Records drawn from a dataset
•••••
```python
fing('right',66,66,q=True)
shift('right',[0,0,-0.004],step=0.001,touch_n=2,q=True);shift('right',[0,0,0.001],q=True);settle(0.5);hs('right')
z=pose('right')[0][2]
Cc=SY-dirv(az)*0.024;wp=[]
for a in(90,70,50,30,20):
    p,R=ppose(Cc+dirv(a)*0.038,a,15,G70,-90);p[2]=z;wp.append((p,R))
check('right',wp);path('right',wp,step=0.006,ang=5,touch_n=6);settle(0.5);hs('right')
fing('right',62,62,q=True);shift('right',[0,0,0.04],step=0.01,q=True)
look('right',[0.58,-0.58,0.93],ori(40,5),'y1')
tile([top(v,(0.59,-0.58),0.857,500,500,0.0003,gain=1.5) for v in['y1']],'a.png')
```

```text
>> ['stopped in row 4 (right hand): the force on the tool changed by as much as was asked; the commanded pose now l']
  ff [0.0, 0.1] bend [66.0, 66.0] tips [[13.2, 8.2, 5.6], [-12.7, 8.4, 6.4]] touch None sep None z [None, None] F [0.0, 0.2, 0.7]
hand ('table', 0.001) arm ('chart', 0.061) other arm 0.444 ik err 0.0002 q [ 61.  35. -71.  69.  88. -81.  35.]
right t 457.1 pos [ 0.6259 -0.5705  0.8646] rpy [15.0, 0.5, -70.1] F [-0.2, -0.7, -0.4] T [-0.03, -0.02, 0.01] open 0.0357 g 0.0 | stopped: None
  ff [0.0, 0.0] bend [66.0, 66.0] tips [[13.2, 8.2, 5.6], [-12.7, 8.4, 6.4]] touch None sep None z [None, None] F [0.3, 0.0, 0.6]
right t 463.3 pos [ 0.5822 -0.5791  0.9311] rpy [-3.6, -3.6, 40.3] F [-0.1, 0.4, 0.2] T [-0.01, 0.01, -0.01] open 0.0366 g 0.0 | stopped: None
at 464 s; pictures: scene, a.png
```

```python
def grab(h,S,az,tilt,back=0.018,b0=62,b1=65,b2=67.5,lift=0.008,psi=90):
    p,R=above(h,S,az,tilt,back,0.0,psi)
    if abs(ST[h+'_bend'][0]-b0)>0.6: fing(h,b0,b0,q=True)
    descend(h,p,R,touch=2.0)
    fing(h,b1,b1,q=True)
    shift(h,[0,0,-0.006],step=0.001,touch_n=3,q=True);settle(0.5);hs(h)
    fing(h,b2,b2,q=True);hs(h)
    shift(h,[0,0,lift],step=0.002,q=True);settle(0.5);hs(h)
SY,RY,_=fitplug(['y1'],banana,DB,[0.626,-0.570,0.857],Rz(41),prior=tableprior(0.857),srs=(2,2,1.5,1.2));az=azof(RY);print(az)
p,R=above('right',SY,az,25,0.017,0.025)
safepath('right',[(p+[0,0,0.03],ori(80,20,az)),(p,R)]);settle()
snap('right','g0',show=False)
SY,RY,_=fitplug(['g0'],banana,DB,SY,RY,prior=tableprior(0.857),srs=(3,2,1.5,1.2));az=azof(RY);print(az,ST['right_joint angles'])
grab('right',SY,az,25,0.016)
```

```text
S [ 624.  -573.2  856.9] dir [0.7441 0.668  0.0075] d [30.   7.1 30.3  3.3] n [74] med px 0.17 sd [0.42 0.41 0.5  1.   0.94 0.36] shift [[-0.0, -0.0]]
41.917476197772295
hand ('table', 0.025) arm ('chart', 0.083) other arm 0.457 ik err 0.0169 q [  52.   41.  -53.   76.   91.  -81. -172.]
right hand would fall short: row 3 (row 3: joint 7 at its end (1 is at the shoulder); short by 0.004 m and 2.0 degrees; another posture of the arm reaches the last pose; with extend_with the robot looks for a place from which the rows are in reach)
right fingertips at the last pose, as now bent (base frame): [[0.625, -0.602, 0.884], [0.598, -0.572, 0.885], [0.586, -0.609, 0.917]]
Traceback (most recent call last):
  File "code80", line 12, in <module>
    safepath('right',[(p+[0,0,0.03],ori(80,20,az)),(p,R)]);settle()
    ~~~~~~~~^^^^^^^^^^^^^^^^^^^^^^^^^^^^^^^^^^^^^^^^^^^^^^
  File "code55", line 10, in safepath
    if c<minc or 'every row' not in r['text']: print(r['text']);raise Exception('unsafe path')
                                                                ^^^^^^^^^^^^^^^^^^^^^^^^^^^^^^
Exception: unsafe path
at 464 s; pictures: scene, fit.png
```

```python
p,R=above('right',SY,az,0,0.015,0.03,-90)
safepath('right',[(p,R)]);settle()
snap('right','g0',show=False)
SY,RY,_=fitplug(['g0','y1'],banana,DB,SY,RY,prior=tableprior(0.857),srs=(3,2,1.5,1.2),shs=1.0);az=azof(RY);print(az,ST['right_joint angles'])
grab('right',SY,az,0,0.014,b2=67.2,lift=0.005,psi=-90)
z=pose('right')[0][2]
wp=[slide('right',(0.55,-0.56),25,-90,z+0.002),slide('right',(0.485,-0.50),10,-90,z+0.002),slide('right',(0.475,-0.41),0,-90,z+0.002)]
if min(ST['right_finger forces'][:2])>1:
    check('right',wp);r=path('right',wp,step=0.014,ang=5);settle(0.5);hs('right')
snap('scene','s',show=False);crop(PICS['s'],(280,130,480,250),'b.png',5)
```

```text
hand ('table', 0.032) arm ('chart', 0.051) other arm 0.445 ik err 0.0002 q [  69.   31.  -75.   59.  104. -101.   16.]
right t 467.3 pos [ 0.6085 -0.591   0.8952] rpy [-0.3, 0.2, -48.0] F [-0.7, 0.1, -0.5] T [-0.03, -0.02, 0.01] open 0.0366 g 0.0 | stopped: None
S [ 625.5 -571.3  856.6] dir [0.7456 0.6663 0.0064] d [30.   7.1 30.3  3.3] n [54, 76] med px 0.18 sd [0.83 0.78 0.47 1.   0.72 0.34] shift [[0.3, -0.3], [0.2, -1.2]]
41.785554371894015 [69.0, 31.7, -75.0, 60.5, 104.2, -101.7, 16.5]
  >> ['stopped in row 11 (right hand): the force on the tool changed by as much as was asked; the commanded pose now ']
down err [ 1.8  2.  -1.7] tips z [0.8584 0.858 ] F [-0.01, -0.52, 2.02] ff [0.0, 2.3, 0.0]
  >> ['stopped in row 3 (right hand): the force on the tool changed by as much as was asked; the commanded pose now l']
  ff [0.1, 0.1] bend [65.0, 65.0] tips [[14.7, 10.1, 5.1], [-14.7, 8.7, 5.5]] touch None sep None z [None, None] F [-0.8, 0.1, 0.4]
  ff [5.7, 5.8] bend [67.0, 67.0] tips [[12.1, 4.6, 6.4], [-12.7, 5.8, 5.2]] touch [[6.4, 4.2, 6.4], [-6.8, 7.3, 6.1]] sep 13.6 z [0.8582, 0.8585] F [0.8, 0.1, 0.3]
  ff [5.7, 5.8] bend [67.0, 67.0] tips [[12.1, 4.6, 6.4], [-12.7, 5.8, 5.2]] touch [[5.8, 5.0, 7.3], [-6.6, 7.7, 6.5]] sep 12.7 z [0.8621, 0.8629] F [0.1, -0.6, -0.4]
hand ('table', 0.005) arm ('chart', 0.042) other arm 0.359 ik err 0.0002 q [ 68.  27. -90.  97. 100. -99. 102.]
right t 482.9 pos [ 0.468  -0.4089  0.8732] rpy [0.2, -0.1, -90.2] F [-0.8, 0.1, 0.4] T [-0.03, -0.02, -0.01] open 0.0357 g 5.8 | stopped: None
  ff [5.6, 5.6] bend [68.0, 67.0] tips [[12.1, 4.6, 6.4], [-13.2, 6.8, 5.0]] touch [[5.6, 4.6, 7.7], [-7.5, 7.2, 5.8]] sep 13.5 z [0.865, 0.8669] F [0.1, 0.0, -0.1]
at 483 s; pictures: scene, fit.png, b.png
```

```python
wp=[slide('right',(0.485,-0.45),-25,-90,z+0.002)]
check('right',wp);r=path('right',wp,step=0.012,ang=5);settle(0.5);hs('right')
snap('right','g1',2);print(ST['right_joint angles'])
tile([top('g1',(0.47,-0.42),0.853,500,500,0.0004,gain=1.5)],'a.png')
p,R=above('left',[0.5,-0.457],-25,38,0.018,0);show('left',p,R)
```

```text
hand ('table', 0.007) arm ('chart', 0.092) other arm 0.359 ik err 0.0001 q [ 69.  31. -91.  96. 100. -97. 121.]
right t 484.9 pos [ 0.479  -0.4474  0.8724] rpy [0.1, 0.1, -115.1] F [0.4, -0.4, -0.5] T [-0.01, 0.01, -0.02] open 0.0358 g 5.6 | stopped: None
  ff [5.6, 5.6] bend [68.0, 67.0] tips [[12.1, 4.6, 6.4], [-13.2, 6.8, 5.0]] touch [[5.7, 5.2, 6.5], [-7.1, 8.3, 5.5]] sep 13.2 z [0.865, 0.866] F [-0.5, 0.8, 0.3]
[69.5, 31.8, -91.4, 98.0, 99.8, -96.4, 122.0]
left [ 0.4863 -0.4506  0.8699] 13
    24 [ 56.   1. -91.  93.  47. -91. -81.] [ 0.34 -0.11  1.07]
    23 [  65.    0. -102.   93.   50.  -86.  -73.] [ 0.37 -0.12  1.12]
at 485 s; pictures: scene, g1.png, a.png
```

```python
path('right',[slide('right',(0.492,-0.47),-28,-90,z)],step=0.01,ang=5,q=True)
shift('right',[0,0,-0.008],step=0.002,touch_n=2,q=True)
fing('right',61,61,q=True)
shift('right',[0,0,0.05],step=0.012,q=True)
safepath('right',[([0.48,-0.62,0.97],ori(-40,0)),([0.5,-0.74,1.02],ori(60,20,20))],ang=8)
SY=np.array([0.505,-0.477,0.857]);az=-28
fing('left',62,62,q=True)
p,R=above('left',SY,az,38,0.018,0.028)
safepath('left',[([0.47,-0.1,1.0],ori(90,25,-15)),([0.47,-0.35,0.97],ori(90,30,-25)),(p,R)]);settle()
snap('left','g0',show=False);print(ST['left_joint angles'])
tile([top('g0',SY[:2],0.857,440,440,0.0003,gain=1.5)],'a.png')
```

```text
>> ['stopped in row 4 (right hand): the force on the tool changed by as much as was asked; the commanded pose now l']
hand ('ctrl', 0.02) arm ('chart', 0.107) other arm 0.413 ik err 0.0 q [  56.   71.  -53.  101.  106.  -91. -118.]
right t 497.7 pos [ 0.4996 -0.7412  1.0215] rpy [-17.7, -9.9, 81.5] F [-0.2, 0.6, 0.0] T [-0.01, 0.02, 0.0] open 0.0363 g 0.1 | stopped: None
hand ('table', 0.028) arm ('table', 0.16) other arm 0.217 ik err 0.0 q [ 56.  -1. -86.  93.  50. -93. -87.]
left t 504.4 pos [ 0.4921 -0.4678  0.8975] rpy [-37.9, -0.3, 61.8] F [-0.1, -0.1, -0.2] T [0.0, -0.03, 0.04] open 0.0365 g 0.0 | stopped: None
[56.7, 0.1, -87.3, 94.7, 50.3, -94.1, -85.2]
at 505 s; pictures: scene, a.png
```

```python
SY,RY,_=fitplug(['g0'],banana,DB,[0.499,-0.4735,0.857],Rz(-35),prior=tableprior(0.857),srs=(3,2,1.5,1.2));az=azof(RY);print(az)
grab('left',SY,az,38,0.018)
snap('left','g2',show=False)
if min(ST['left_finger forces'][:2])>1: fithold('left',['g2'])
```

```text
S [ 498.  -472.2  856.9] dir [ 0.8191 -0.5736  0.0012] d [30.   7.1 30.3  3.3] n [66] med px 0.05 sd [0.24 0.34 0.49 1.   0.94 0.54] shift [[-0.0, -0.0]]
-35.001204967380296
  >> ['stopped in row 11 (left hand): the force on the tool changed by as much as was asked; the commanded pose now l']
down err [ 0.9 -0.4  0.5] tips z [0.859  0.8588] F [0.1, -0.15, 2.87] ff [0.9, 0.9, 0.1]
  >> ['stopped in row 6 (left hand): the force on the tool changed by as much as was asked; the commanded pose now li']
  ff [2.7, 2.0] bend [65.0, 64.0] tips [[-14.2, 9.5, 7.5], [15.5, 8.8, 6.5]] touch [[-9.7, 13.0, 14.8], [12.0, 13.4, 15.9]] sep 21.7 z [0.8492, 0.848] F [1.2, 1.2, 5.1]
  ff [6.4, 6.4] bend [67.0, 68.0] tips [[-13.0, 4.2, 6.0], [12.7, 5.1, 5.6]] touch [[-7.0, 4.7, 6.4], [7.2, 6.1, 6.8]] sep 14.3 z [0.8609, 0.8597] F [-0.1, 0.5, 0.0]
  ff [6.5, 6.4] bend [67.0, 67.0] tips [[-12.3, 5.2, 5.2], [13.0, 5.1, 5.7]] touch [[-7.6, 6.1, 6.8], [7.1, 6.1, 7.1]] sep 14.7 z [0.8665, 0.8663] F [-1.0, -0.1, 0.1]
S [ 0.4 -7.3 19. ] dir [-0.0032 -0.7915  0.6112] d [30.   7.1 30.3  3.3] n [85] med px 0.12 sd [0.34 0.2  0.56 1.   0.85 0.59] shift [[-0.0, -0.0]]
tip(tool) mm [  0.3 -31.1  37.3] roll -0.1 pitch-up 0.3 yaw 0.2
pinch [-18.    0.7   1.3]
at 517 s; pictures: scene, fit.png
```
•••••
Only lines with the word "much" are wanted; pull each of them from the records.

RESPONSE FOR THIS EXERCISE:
>> ['stopped in row 4 (right hand): the force on the tool changed by as much as was asked; the commanded pose now l']
  >> ['stopped in row 11 (right hand): the force on the tool changed by as much as was asked; the commanded pose now ']
  >> ['stopped in row 3 (right hand): the force on the tool changed by as much as was asked; the commanded pose now l']
>> ['stopped in row 4 (right hand): the force on the tool changed by as much as was asked; the commanded pose now l']
  >> ['stopped in row 11 (left hand): the force on the tool changed by as much as was asked; the commanded pose now l']
  >> ['stopped in row 6 (left hand): the force on the tool changed by as much as was asked; the commanded pose now li']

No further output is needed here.